China is famous for many things, including fake goods. From clothes and bags to electronics - even whole fake cities - China has it all. But some "artisans" went further and began to fake food ...
Plastic rice
At first glance, rice cannot be faked, but resourceful Chinese were able to do this. Fake Chinese rice is also called plastic rice. It is made from sweet potatoes and synthetic resin, it is very similar to real rice.
Artificial rice is commonly sold in Chinese markets in Taiyuan City, Shaanxi Province. This rice is poorly digested and stays as hard as a stone even after it is cooked. It can not be eaten. Eating three bowls of this rice is like eating a sack of vinyl or a plastic bag
In addition to producing artificial rice, dishonest Chinese sellers add flavorings to regular rice and sell it under the guise of more expensive rice, Wuchang Rice, one of the best rice brands in Chinese markets. Only 800 thousand tons of Wuchang rice is produced annually, and 10 million tons are sold. In other words, 9 million tons of rice fake
Rat mutton
When dishonest sellers do not fake rice, they add chemicals to the meat of rats, minks and foxes and sell it under the guise of mutton. The scheme was so popular and successful that in just three months the police arrested 900 people and seized 20 thousand tons of this meat. Wei, one of the sellers of such meat alone, earned more than a million pounds. He mixed fox, rat and mink meat with nitrates, gelatin and carmine before selling it to unsuspecting buyers in the market.

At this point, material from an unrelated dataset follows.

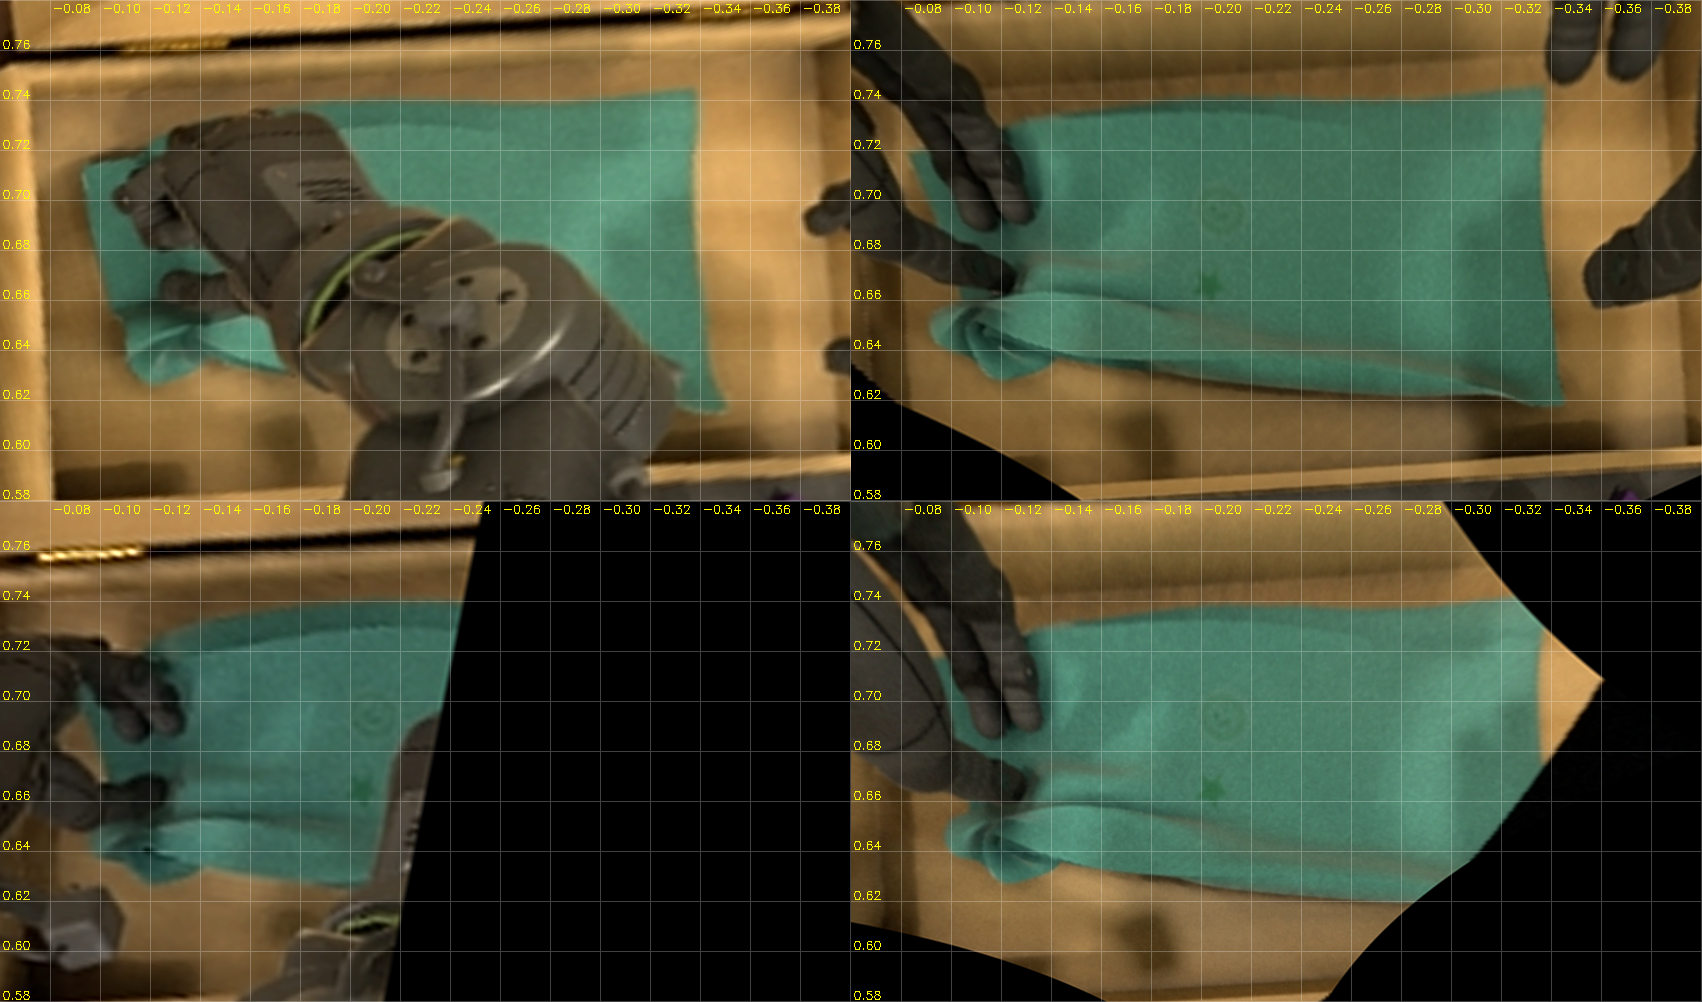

The Chinese police published instructions on how to distinguish real mutton from fake on the largest site of microbiologists. At first glance, it is difficult to notice the differences. The white and red parts of the real mutton do not separate after the meat is thawed or cooked, while in the fake meat they separate
Chemical tofu
Tofu is also called bean curd - it is a cheese made from a mixture of soy milk and coagulant.
Chinese authorities recently closed two factories in Wuhan (Hebei Province) for selling fake tofu, which was obtained by mixing different chemicals. One worker admitted that they mixed soy protein with flour, sodium glutamate, dye and ice, and then packaged so that it was not easy to match the present, but also resembled the popular Qianye brand. So the factory solved the sales problem from the very beginning.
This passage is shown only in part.